Когда Тиффани вновь появилась в зале, всё ведьмы, стоя на лестнице, смотрели на неё. Тиффани удивилась, как это Матушка Ветровоск и миссис Прост могут терпеть друг друга рядом, ведь они обе гордячки похуже кошек, набитых шестипенсовиками. Но, судя по тому, как мило они болтали о «погоде», «поведении нынешней молодёжи» и «ужасно высоких ценах на сыр», они отлично поладили. А вот Нянюшка Ягг выглядела чрезвычайно взволнованной. И видеть Нянюшку Ягг чрезвычайно взволнованной было волнительно. Было за полночь, говоря прямо — колдовской час. В обычной жизни каждый час — колдовской, но от того, как обе стрелки показывают вверх, становилось немного жутко.
— Я слышала, ребята вернулись после мальчишника, — произнесла Нянюшка, — но, похоже, они забыли, где бросили жениха. Не думаю, конечно, что он сбежит. В чём они точно уверены, они стащили с него штаны и к чему-то его привязали. — Она кашлянула. — Такова традиционная процедура. Подразумевается, что нормальный шафер помнит, где это проделали, но его нашли, и он не может вспомнить даже собственное имя.
Часы в зале пробили полночь. Они никогда не шли вовремя. Каждый удар словно бы отзывался болью в позвоночнике Тиффани.
Появился направлявшийся в её сторону Престон.
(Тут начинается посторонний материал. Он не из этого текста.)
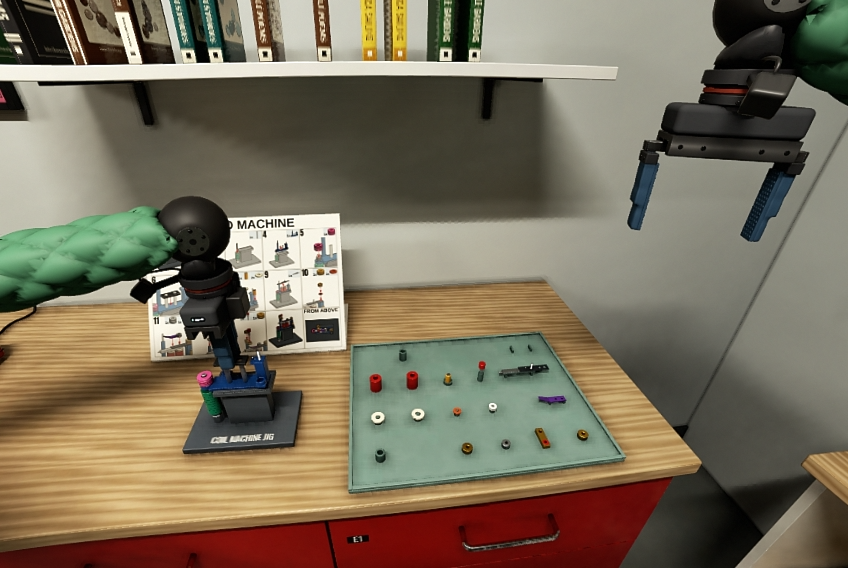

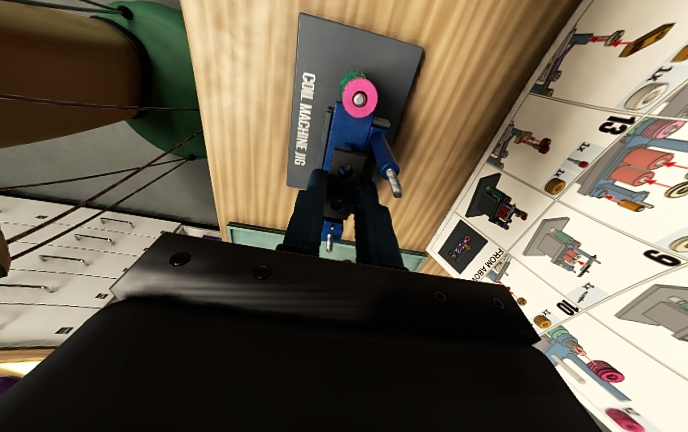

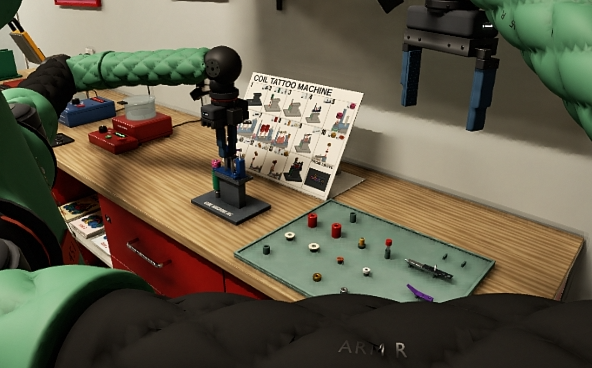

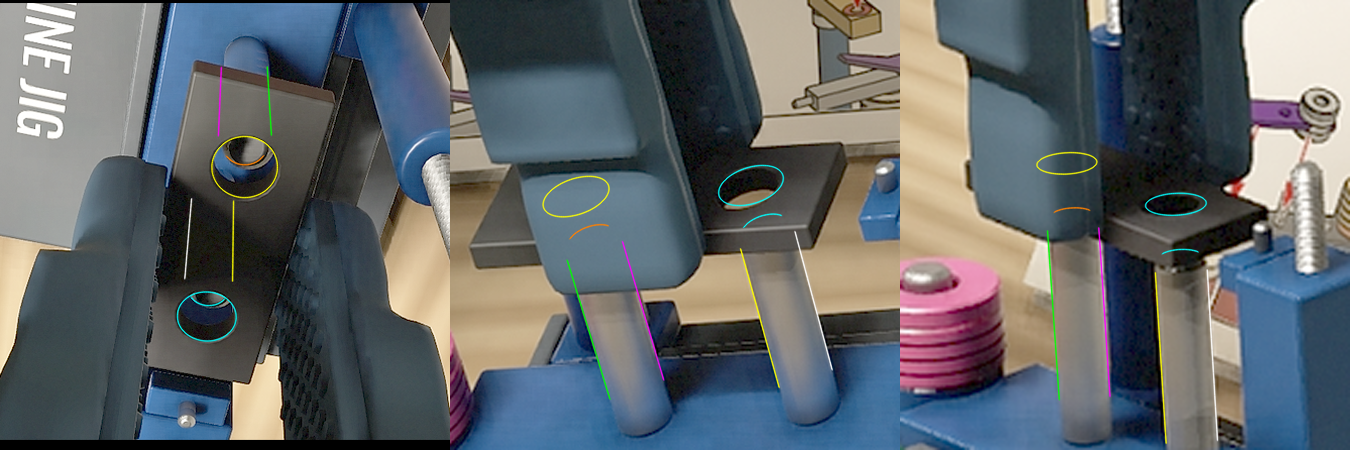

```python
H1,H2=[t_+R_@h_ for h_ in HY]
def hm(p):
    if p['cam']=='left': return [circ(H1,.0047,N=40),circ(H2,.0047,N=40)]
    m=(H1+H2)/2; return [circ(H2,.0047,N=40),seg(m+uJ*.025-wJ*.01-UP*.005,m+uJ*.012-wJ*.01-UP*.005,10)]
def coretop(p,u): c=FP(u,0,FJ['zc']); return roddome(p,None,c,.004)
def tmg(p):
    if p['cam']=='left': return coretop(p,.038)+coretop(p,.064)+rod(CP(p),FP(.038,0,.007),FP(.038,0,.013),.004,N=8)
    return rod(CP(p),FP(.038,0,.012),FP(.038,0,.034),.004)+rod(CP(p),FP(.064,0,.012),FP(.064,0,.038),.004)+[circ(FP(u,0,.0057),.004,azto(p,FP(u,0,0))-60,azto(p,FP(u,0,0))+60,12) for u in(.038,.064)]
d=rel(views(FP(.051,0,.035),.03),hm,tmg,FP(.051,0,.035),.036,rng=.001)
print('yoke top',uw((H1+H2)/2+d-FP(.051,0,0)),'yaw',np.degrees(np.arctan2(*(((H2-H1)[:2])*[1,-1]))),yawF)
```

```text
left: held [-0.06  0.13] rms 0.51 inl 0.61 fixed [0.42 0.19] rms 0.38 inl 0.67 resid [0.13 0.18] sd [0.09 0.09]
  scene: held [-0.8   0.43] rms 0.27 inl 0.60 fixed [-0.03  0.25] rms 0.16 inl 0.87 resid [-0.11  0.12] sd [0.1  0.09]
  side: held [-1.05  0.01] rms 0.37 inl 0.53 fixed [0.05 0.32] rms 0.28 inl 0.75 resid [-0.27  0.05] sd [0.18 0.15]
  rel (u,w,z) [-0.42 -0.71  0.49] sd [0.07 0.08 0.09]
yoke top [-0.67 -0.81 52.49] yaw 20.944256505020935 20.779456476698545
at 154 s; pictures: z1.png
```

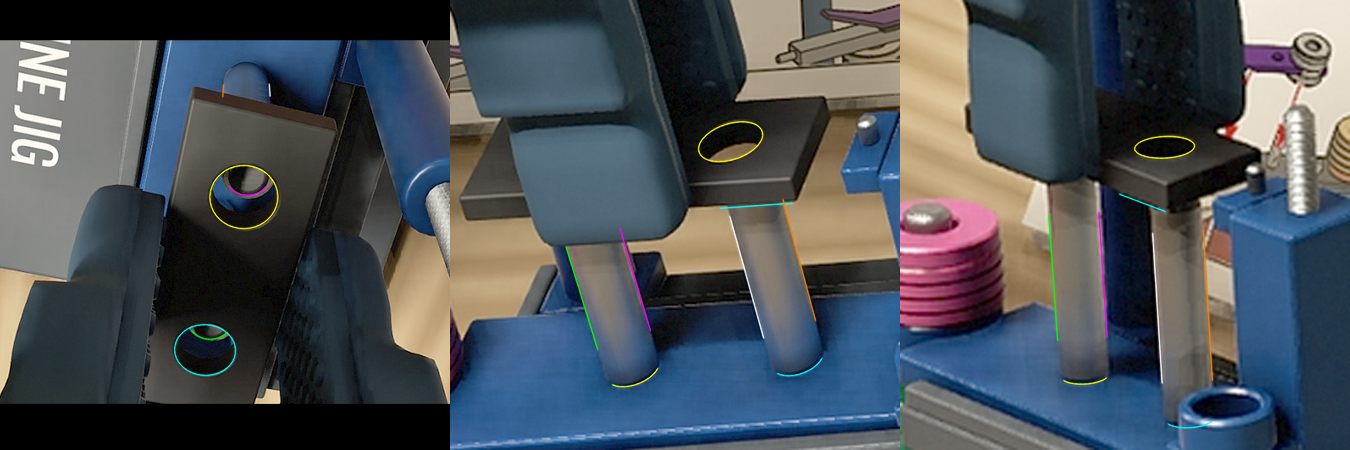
И какое-то время Тиффани казалось, что куда бы она ни посмотрела, повсюду был только он — Престон: благоразумный, чистый, и, каким-то образом, подающий надежду.
— Слушай, Престон, — обратилась она к нему. — Мне некогда объяснять, и не уверена, что ты поверишь в то, что я расскажу, однако, возможно, поверишь, если я покажу. Мне необходимо прогуляться и убить одно чудовище до того, как оно убьёт меня.
— Значит, я буду тебя защищать, — сказал Престон. — В любом случае, мой шеф-командующий находится где-то снаружи, в каком-то свинарнике рядом со свиньёй, которая в данный момент обнюхивает его причиндалы! Значит, я, в данный момент, представляю здесь официальные органы!
— Ты? — рявкнула Тиффани.
Престон выпятил грудь, хотя, по ясной причине, эффект получился далёким от ожидаемого.
— Как ни странно, так и есть. Ребята назначили меня дежурным офицером Стражи, чтобы сами они могли пойти напиться. А сержант в данный момент на кухне, пугает раковину. Он думал, что сумеет перепить госпожу Ягг!
Он отдал честь.
— Так что я собираюсь вас сопровождать, мисс. И вы не сможете меня остановить. Только без обид. Поскольку сержант между отданием команд в раковину делегировал мне огромную власть, я хотел бы приказать вам и вашему помелу оказать мне помощь в поисках. Если вас это не затруднит.